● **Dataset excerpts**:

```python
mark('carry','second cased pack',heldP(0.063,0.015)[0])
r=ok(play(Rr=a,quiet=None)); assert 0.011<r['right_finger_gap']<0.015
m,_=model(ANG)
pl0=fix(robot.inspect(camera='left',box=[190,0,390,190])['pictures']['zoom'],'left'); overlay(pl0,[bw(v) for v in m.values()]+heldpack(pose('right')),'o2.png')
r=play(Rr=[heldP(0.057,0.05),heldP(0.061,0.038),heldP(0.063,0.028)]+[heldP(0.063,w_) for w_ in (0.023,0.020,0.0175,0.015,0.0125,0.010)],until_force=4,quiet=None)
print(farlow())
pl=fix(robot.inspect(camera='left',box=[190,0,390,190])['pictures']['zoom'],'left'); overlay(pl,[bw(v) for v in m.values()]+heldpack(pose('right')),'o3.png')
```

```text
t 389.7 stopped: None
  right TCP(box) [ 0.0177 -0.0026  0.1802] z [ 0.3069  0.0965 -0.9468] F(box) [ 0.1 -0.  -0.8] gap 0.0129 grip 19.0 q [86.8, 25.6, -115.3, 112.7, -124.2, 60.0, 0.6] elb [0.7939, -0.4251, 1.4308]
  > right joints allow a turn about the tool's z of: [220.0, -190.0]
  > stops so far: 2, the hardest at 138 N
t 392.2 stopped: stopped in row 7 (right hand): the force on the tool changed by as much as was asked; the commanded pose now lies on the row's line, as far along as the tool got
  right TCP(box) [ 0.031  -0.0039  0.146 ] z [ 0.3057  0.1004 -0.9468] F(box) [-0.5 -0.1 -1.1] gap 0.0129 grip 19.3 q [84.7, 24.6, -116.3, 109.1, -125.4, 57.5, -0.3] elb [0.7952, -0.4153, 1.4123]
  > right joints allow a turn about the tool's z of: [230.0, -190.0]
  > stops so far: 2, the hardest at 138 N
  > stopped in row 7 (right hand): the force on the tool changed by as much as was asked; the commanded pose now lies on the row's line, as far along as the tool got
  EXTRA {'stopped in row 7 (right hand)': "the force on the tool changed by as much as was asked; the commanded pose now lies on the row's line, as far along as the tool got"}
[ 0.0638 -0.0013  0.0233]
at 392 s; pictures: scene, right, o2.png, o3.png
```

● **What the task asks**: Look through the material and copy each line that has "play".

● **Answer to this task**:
r=ok(play(Rr=a,quiet=None)); assert 0.011<r['right_finger_gap']<0.015
r=play(Rr=[heldP(0.057,0.05),heldP(0.061,0.038),heldP(0.063,0.028)]+[heldP(0.063,w_) for w_ in (0.023,0.020,0.0175,0.015,0.0125,0.010)],until_force=4,quiet=None)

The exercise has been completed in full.